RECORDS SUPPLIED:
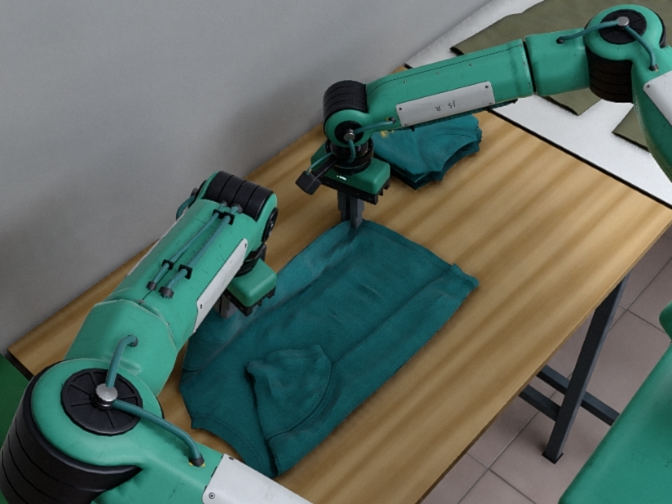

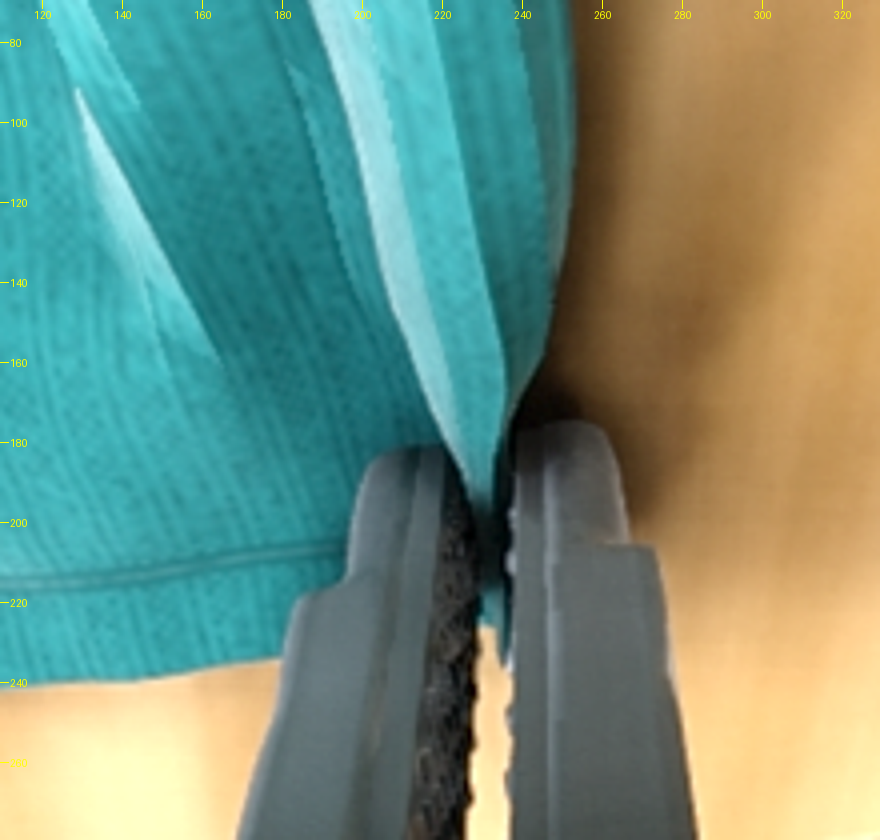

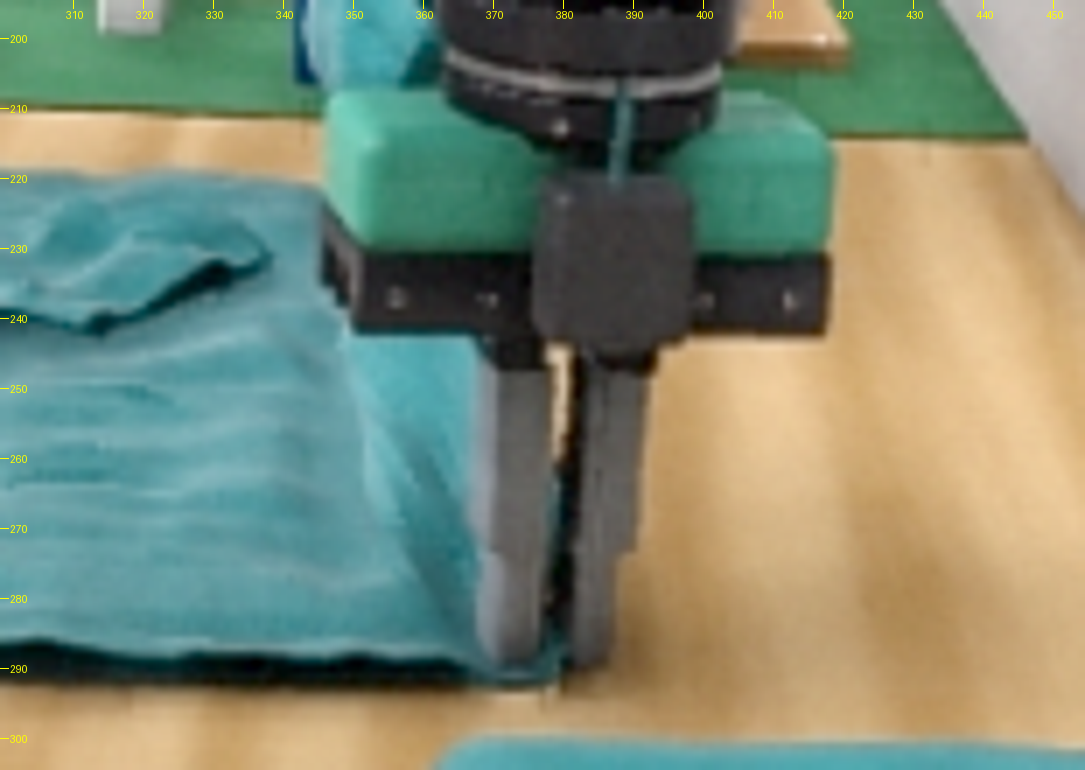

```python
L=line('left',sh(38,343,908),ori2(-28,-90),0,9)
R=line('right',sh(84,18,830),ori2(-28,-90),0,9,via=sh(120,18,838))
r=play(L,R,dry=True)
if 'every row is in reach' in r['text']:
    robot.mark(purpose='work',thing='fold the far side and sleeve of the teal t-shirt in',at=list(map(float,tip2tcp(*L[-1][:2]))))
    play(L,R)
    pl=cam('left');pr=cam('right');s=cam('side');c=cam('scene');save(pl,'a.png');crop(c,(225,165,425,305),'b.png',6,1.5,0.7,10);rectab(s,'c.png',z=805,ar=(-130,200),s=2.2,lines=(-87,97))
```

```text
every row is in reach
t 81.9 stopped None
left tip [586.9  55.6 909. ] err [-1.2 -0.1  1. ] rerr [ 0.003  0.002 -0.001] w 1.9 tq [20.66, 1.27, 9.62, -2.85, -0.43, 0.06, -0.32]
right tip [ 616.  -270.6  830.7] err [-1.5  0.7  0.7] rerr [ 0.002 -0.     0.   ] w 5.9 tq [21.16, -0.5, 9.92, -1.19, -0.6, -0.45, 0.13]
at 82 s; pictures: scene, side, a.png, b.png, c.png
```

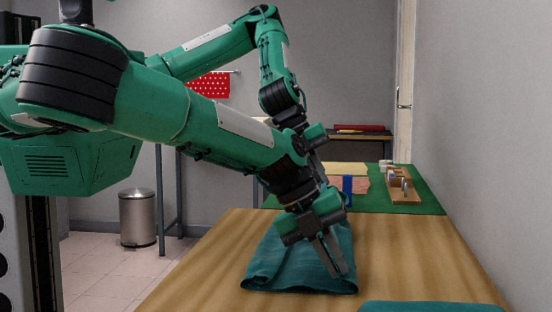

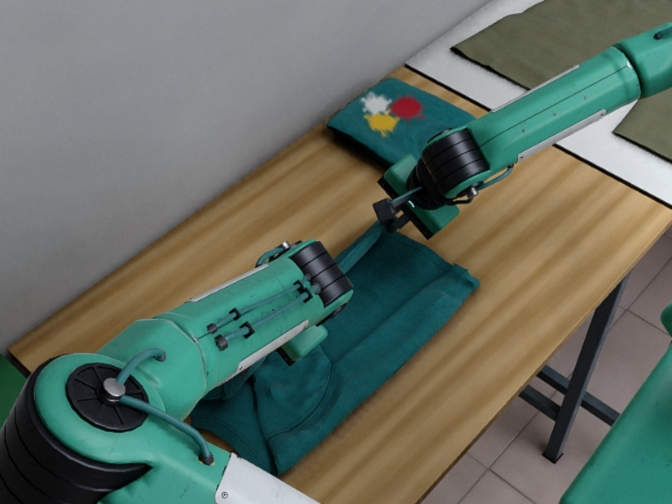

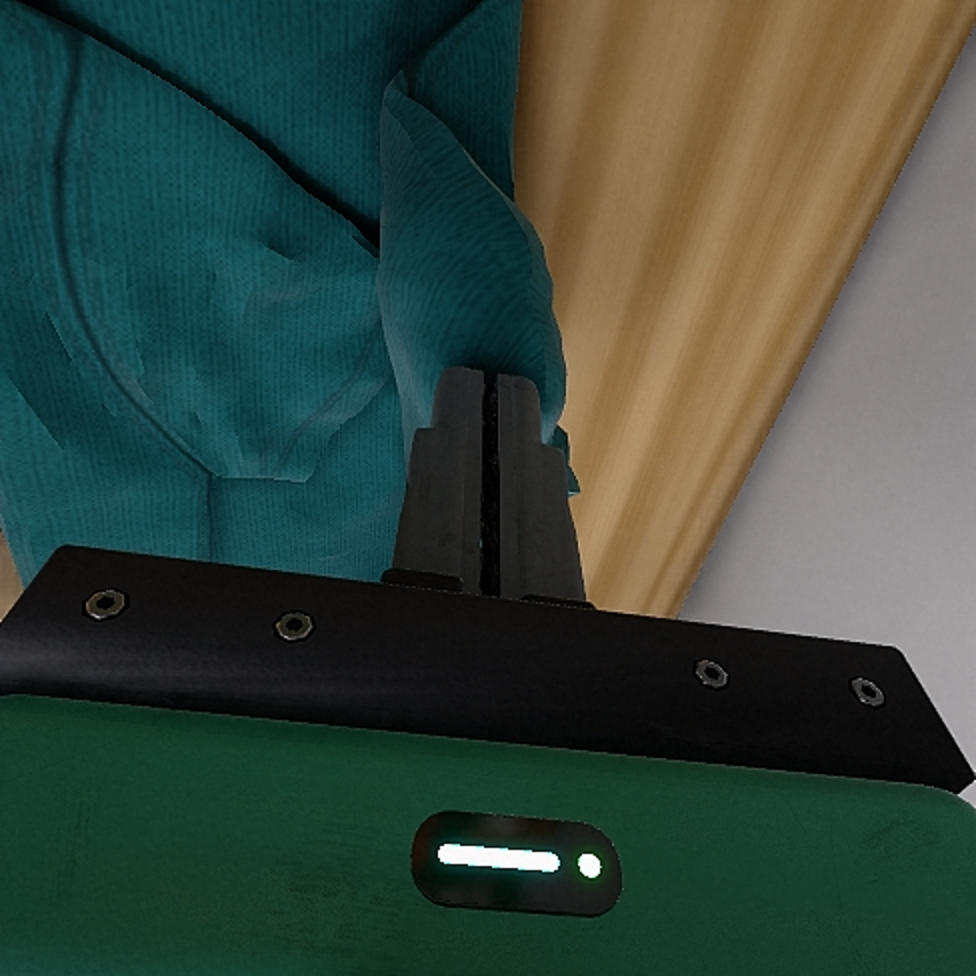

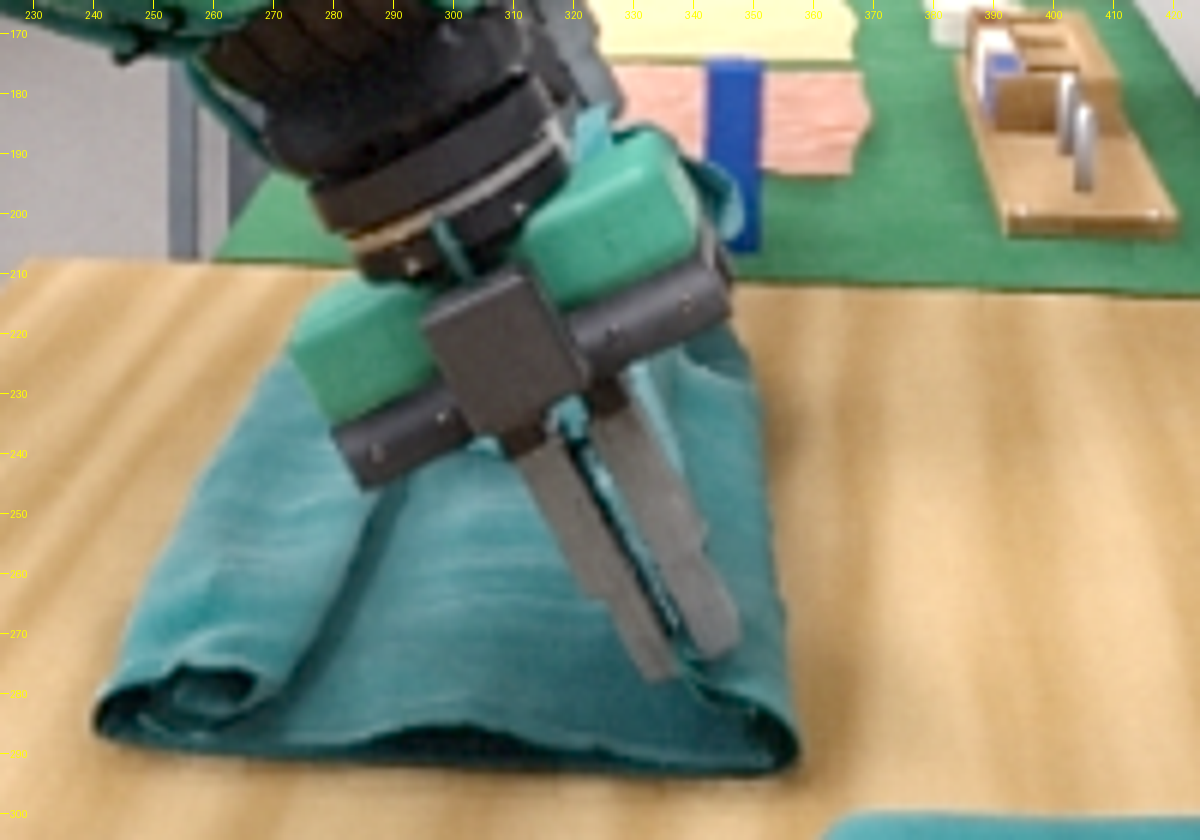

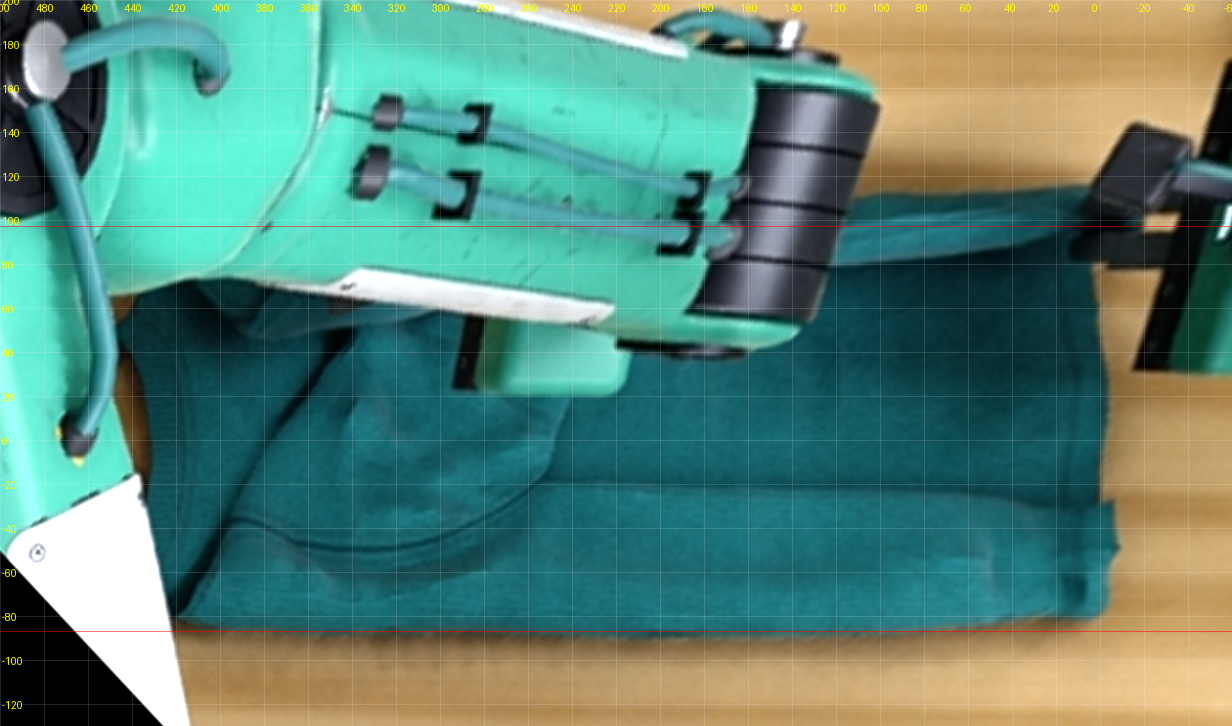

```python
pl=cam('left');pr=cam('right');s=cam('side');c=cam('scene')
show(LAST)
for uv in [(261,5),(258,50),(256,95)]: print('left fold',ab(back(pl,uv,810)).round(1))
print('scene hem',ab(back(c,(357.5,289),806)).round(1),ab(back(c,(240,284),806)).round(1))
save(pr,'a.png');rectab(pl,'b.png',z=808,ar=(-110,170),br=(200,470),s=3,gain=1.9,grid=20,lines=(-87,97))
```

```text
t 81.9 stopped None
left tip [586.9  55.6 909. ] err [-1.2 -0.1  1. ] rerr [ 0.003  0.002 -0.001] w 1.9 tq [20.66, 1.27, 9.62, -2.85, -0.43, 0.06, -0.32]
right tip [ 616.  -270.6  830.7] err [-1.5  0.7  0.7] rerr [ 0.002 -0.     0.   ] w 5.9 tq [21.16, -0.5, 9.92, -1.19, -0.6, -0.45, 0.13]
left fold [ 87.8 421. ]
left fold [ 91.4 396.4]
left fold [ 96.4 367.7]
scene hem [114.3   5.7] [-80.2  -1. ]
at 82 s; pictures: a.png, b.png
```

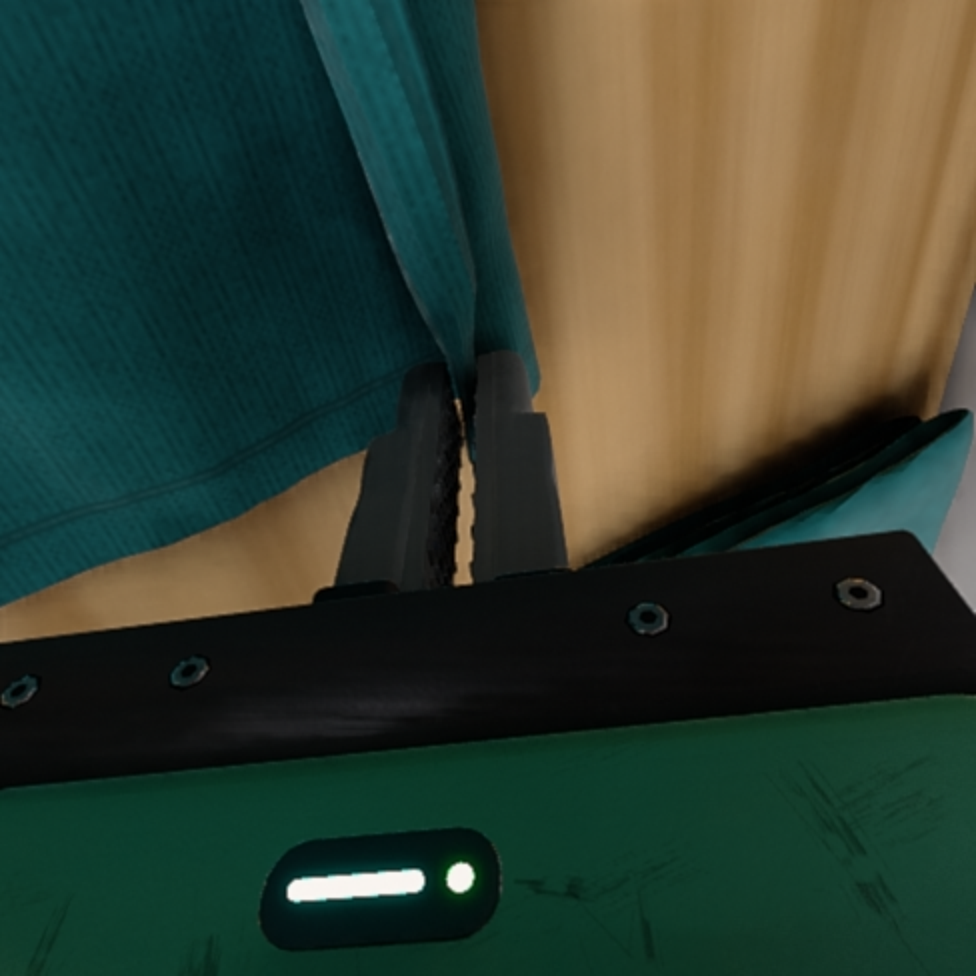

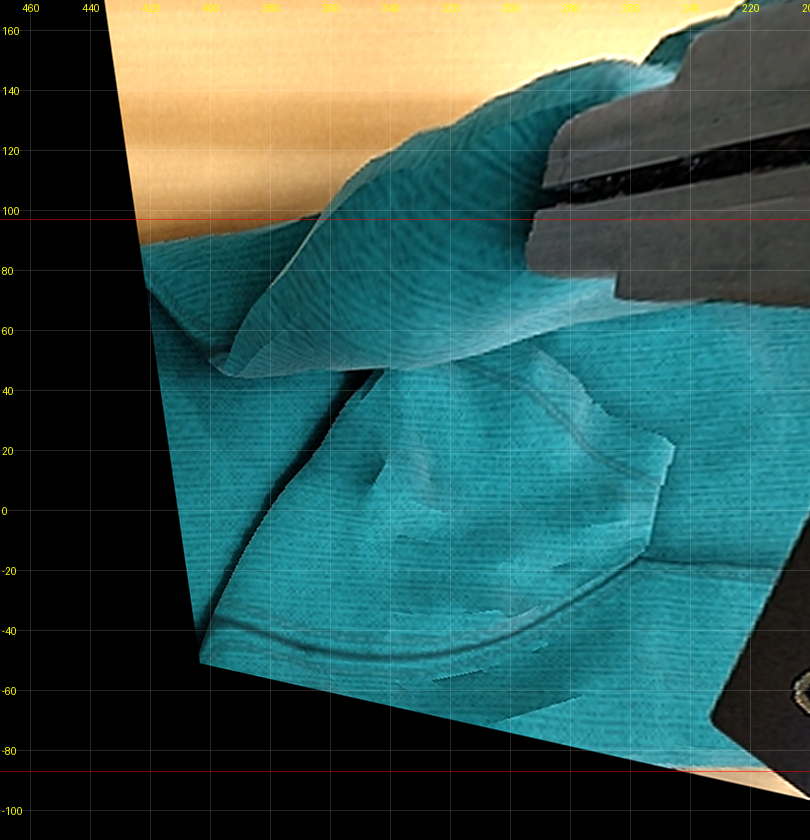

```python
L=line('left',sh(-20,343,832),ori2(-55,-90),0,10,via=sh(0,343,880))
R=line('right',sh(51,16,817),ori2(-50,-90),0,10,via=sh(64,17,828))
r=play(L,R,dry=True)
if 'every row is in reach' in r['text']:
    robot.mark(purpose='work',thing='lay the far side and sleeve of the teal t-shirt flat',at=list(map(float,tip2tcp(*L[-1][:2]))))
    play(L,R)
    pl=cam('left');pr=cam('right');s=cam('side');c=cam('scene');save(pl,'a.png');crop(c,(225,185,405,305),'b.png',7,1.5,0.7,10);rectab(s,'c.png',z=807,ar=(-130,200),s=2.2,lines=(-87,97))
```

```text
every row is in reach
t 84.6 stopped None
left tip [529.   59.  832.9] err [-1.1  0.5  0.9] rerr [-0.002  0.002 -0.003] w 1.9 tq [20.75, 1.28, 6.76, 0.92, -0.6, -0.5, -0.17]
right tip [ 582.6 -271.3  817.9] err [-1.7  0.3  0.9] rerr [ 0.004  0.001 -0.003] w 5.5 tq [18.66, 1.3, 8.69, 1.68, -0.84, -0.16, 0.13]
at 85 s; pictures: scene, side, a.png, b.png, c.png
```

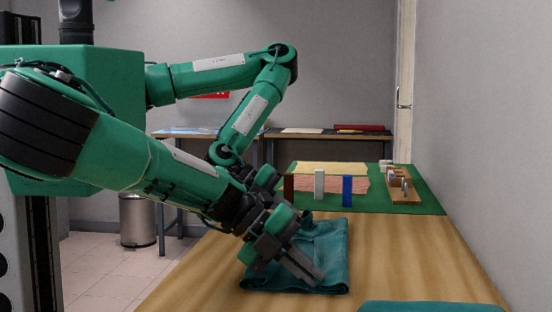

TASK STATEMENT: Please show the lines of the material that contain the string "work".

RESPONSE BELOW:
    robot.mark(purpose='work',thing='fold the far side and sleeve of the teal t-shirt in',at=list(map(float,tip2tcp(*L[-1][:2]))))
    robot.mark(purpose='work',thing='lay the far side and sleeve of the teal t-shirt flat',at=list(map(float,tip2tcp(*L[-1][:2]))))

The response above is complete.